Kepala Satuan Reserse Kriminal (Kasatreskrim) Polres Tulang Bawang, Apfryyadi Pratama, mengatakan pengungkapan kasus bermula sekitar pukul 00.09 WIB setelah pihaknya menerima laporan dari mitra penyedia layanan telekomunikasi mengenai dugaan pencurian baterai BTS di Kampung Mekar Indah Jaya, Kecamatan Banjar Baru.
“Saat personel tiba di lokasi, para pelaku sudah melarikan diri, namun kondisi rak baterai tower sudah jebol dan rusak. Kami langsung berkoordinasi dengan Polsek jajaran untuk penyekatan,” katanya, sebagaimana dilansir Kumparan, Minggu (28/06/2026).
Saat melakukan penyekatan, petugas mendeteksi sebuah mobil Toyota Calya berwarna putih melaju dengan kecepatan tinggi. Kendaraan tersebut diduga digunakan para pelaku untuk melarikan diri. Upaya penghentian kendaraan di depan Mapolres Tulang Bawang gagal setelah mobil menabrak kendaraan petugas dan pelaku melepaskan tembakan dari dalam mobil.
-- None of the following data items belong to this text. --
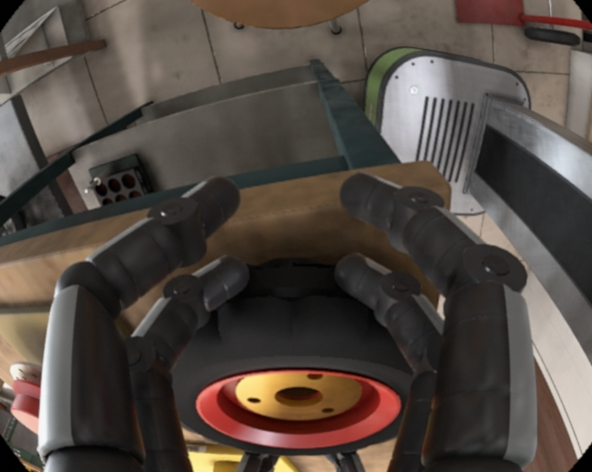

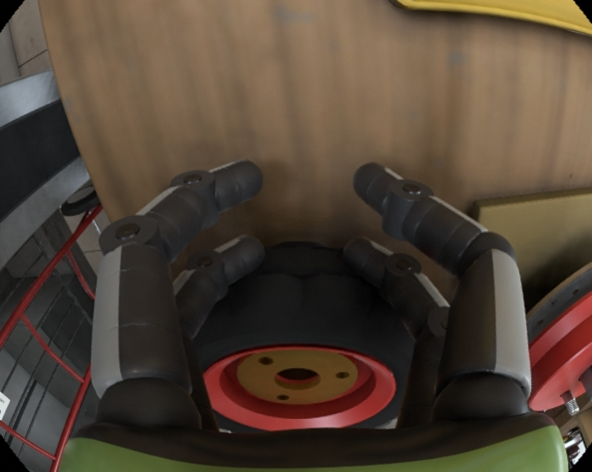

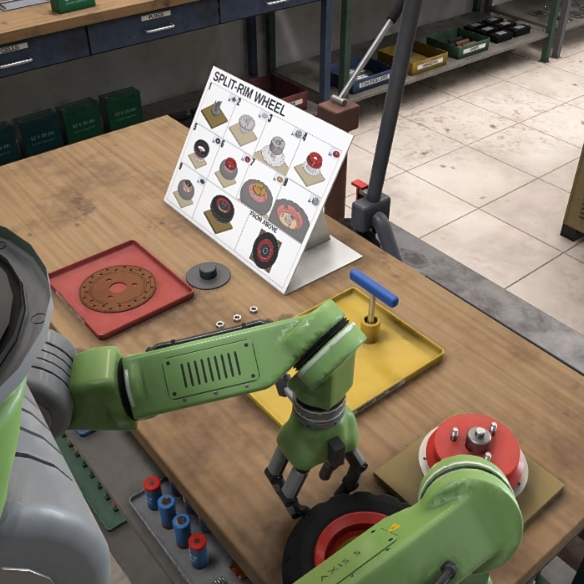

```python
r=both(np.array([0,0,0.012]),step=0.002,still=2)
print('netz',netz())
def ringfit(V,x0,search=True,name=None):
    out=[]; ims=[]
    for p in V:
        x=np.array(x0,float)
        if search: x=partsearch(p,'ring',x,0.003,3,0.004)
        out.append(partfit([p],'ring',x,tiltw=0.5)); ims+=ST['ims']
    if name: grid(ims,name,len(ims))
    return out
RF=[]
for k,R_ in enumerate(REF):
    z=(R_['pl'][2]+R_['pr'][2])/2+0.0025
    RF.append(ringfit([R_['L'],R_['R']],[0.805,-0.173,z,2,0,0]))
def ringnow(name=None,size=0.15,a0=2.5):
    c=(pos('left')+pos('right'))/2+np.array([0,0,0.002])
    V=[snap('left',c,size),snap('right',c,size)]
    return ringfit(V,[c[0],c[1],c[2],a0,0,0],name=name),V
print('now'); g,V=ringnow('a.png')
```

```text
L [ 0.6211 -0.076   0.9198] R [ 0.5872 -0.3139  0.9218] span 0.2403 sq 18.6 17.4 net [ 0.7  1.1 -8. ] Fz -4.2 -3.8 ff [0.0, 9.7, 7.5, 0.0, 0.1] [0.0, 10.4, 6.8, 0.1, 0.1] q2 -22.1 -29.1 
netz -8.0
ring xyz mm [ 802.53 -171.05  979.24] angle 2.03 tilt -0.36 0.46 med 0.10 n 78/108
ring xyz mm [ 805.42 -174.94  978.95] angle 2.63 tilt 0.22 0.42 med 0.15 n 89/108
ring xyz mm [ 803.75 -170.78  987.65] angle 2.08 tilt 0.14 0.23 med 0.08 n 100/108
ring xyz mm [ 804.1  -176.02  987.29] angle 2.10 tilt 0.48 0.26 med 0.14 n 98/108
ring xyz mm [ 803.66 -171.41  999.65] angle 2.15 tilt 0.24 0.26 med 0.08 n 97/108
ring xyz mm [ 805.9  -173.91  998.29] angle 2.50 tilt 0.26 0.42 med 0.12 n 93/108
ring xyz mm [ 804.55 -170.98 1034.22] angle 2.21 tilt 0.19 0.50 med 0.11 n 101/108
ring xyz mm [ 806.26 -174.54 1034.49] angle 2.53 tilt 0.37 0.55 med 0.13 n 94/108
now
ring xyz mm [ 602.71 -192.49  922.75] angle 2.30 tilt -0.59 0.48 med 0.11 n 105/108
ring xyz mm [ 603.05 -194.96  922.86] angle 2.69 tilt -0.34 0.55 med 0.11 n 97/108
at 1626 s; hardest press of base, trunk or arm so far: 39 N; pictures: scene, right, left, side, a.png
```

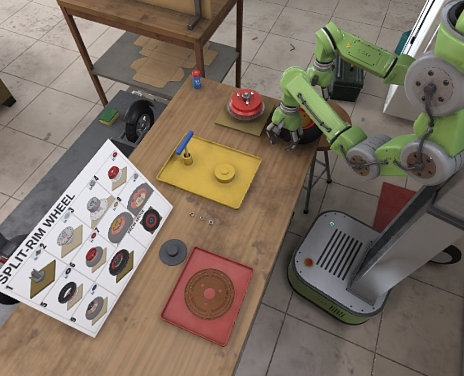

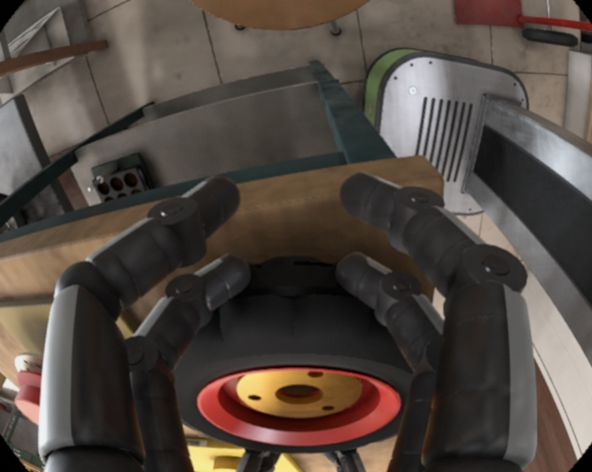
Pengejaran berlanjut hingga Gerbang Tol Menggala. Di lokasi tersebut, pelaku kembali berusaha menerobos blokade sehingga terjadi aksi saling tembak dengan petugas.
“Pelaku sempat melepaskan tembakan ke arah petugas dan membahayakan keselamatan anggota di lapangan,” ujar Apfryyadi.
Dalam tindakan kepolisian, seorang terduga pelaku bernama Aria Isnandar (32), warga Kabupaten Lampung Utara, dinyatakan meninggal dunia dan dievakuasi ke Rumah Sakit (RS) Bhayangkara Kepolisian Daerah (Polda) Lampung. Sementara enam terduga pelaku lainnya, yakni Afrizal (29), Erik Kantona (33), Ardiansyah (29), Prastia Isnanda (29), Muhamad Junardi (20), dan Trianjunanda Saputra (30), berhasil diamankan untuk menjalani pemeriksaan lebih lanjut.
“Para tersangka yang selamat saat ini masih menjalani pemeriksaan intensif di Mapolres Tulang Bawang,” katanya.
Hasil penyelidikan sementara menunjukkan kelompok tersebut diduga telah melakukan pencurian baterai BTS di tiga lokasi berbeda di wilayah hukum Polres Tulang Bawang, yakni di Kampung Mekar Indah Jaya dan Kampung Sukamaju, Kecamatan Banjar Margo, sepanjang pertengahan Juni 2026.
“Total ada tiga TKP yang mereka gasak baterai BTS-nya,” ujarnya.
Menurut Apfryyadi, pencurian baterai cadangan BTS menyebabkan gangguan layanan telekomunikasi di sejumlah wilayah karena menara kehilangan sumber daya cadangan ketika pasokan listrik utama terganggu.
“Dampaknya, sinyal sempat hilang dan mengganggu aktivitas masyarakat yang membutuhkan layanan internet,” jelasnya.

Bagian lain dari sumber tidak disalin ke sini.